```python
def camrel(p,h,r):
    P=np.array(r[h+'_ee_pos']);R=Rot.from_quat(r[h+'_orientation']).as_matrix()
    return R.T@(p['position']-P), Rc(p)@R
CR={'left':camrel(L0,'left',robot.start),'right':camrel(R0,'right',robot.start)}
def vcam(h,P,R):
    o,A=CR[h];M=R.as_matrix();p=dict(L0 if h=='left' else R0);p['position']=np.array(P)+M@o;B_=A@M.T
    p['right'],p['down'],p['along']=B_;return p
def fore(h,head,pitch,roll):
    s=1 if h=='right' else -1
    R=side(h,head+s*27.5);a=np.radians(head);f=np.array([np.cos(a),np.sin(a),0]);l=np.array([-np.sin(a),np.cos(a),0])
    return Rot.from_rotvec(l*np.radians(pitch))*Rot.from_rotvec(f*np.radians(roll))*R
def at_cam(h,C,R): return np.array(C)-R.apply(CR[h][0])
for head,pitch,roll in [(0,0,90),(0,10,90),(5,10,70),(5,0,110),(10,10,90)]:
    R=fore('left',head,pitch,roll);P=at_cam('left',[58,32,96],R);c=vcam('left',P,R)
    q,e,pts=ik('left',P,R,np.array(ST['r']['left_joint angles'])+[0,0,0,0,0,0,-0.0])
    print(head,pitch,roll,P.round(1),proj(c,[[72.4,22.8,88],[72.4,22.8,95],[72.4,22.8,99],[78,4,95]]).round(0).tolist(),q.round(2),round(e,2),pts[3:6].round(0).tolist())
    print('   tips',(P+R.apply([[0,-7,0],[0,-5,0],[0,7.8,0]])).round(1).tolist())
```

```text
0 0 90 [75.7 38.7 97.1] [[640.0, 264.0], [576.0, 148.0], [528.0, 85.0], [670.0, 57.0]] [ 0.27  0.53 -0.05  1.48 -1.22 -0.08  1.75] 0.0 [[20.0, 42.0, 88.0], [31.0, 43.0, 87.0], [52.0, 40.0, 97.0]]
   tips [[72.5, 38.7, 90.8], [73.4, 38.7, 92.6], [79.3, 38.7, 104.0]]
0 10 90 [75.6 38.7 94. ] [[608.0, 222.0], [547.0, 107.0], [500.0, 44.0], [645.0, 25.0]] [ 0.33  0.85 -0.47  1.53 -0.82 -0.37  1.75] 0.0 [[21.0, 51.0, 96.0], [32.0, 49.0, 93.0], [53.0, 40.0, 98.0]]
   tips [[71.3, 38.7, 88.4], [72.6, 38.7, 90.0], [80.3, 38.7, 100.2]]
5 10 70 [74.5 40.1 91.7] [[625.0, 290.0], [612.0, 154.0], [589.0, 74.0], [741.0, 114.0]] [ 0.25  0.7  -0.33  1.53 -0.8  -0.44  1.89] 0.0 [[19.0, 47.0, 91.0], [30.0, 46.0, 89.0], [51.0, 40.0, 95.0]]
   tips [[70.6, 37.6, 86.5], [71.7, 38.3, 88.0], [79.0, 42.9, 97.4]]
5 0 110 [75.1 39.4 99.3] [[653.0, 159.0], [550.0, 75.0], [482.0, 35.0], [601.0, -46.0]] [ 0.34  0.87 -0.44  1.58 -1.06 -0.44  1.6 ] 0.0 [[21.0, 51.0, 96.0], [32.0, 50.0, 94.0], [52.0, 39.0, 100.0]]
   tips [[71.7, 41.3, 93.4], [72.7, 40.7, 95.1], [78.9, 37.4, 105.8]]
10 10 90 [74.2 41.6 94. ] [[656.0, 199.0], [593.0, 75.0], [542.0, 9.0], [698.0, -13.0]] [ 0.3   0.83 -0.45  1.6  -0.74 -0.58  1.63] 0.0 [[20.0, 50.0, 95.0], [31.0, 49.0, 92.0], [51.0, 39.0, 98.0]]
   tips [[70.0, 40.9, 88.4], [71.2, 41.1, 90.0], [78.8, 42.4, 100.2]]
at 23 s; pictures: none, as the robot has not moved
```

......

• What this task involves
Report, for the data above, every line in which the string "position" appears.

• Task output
    return R.T@(p['position']-P), Rc(p)@R
    o,A=CR[h];M=R.as_matrix();p=dict(L0 if h=='left' else R0);p['position']=np.array(P)+M@o;B_=A@M.T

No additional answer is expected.